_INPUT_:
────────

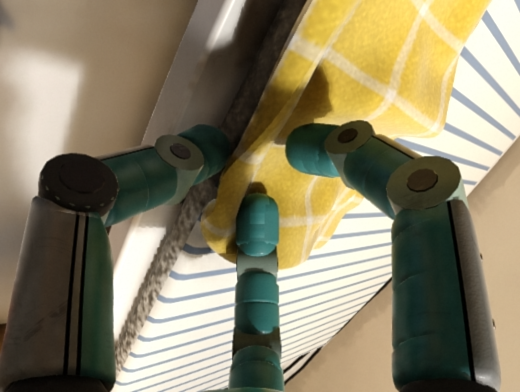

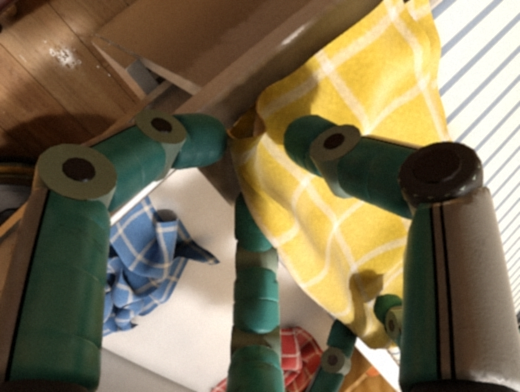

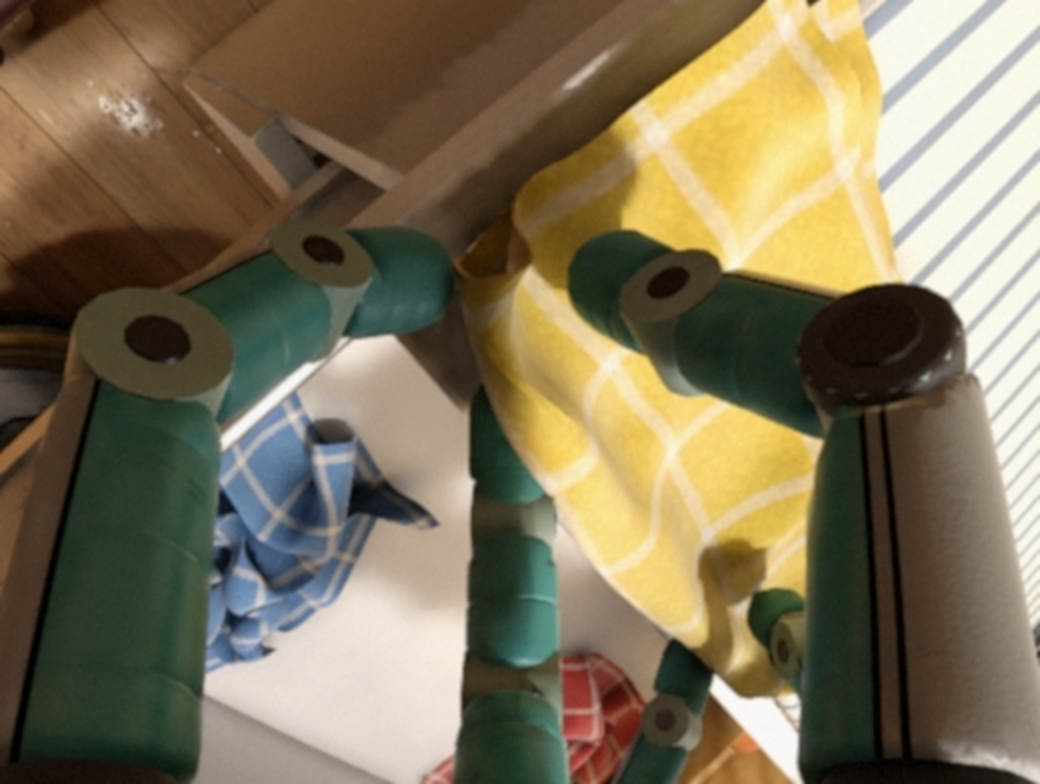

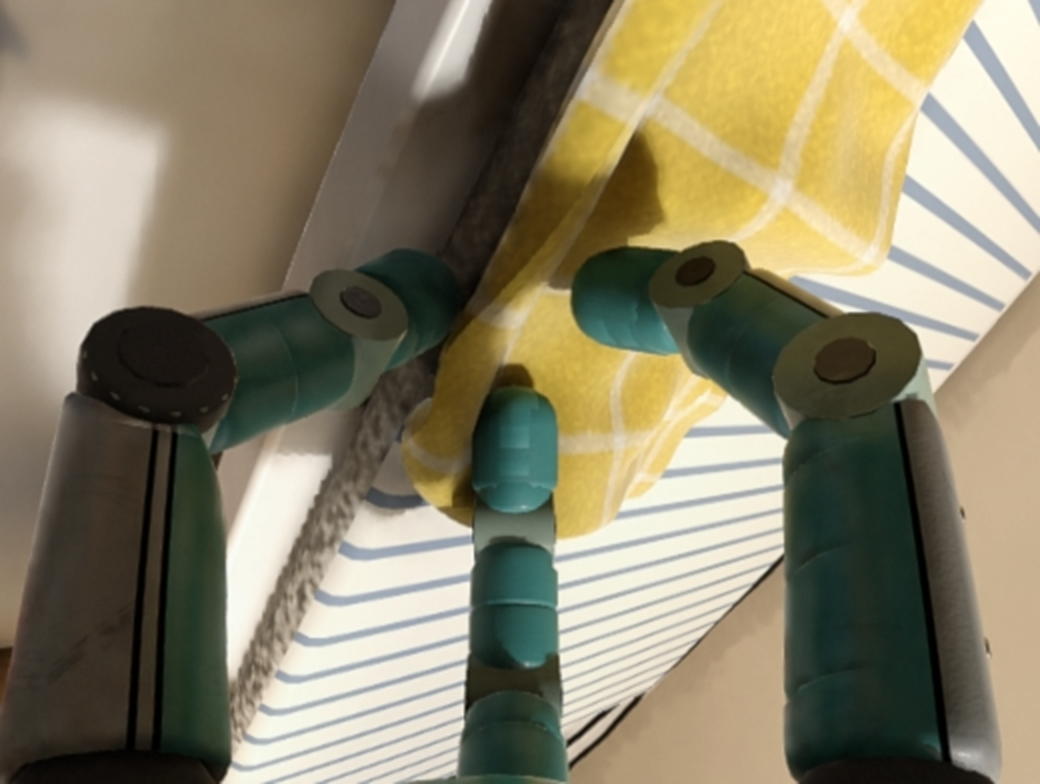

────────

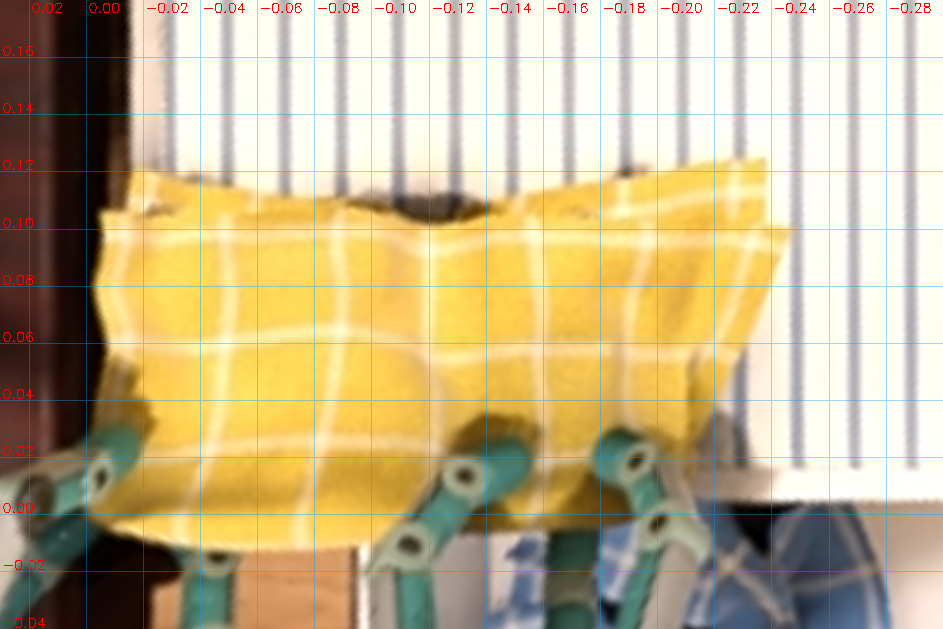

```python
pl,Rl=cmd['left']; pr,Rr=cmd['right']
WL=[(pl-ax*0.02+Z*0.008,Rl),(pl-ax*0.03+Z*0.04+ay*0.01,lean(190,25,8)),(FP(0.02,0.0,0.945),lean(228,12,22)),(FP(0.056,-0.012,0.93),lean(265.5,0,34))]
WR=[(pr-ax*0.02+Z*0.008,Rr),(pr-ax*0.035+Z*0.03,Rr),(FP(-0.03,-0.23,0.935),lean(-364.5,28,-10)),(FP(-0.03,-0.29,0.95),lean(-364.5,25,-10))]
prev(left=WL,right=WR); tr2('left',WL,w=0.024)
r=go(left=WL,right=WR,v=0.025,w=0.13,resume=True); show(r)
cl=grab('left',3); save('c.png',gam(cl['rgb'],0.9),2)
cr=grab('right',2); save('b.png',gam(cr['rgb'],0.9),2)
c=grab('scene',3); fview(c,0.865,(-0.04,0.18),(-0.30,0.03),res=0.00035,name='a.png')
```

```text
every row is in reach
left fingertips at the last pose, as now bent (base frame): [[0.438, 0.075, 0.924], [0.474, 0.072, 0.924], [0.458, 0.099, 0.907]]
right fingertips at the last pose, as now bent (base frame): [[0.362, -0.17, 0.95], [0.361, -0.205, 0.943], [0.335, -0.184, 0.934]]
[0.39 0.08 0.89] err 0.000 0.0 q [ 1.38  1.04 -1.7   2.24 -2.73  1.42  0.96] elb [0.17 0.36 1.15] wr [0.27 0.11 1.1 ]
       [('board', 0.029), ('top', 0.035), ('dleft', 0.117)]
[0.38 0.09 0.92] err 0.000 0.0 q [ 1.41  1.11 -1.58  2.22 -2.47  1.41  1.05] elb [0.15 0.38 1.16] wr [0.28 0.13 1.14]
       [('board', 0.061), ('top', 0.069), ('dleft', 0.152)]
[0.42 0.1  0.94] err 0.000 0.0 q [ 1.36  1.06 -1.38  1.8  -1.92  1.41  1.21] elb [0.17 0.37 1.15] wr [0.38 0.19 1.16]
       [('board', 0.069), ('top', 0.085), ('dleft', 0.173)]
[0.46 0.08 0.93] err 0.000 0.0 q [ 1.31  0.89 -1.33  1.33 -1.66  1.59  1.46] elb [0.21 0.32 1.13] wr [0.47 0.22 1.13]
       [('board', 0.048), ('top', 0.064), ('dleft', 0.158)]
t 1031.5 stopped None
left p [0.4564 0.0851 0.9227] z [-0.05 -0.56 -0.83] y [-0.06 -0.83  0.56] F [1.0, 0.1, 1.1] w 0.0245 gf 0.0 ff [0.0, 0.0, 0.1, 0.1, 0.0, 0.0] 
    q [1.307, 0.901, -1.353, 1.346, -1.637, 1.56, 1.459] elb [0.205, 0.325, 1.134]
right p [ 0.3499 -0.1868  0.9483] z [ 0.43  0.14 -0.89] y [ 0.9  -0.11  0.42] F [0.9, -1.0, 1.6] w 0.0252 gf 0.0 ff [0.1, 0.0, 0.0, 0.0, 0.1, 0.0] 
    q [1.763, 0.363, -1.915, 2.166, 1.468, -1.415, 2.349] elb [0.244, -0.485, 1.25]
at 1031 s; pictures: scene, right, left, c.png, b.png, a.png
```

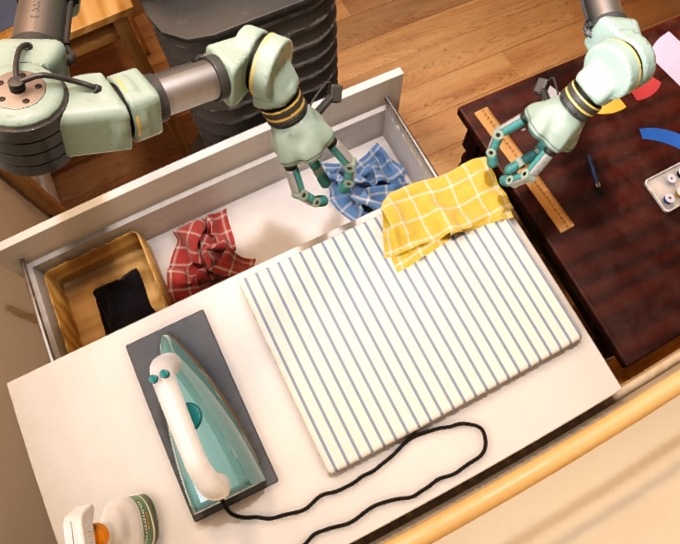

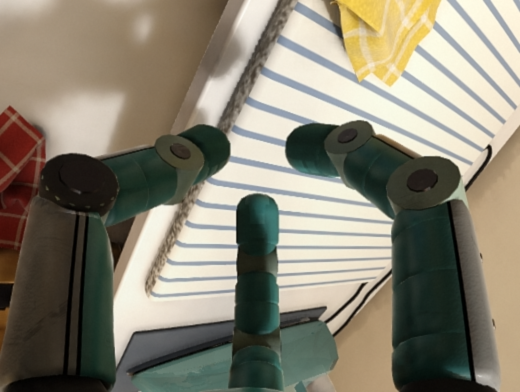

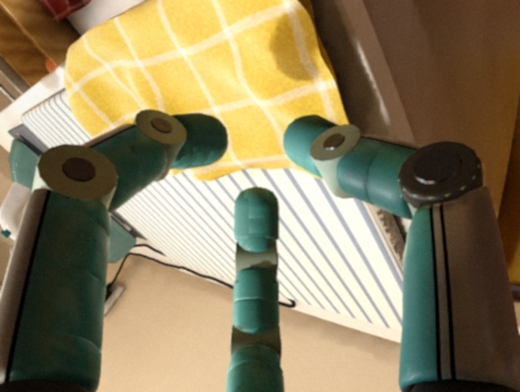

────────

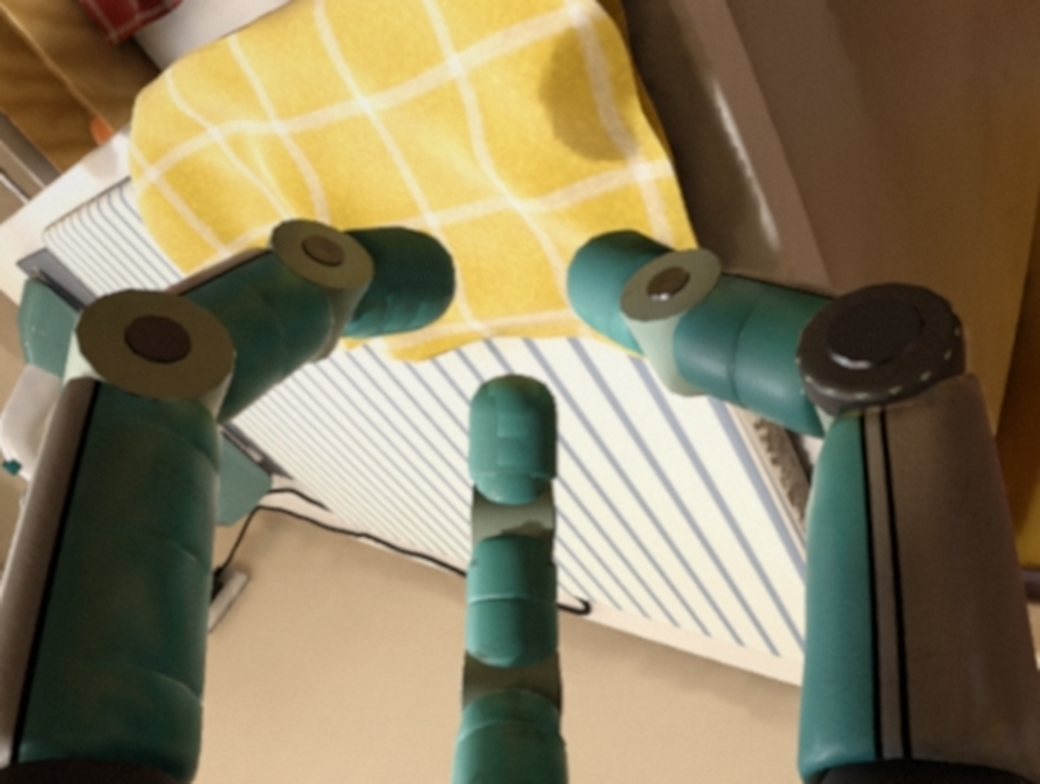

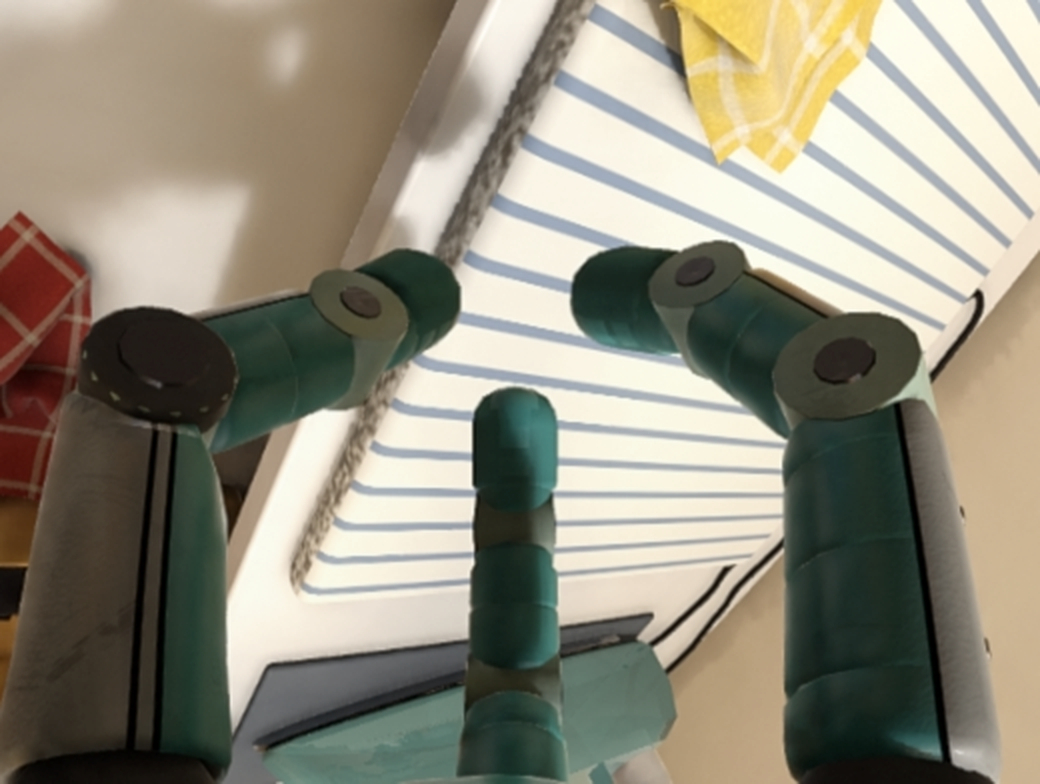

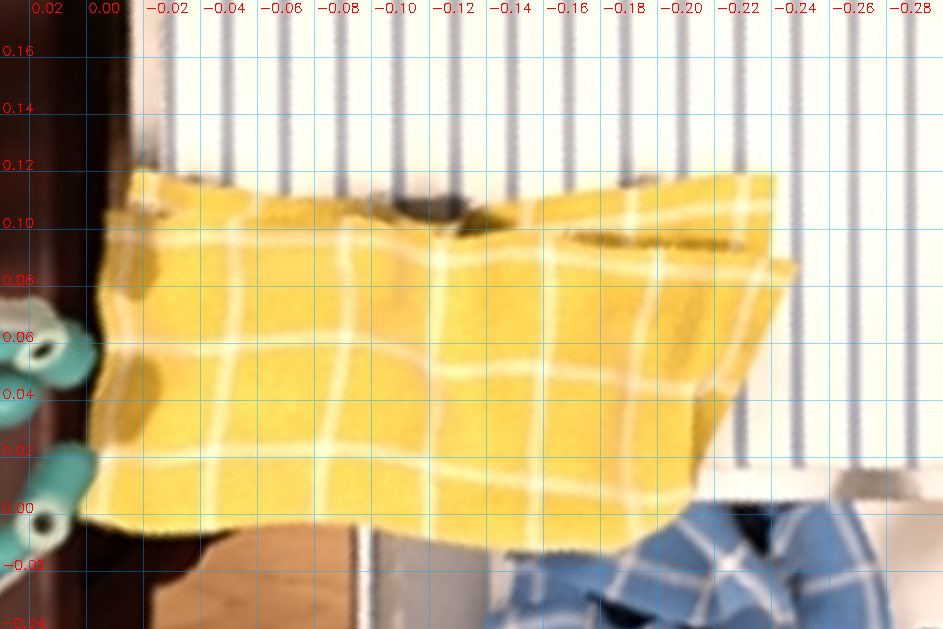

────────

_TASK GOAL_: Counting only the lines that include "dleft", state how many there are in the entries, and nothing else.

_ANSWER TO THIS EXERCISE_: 4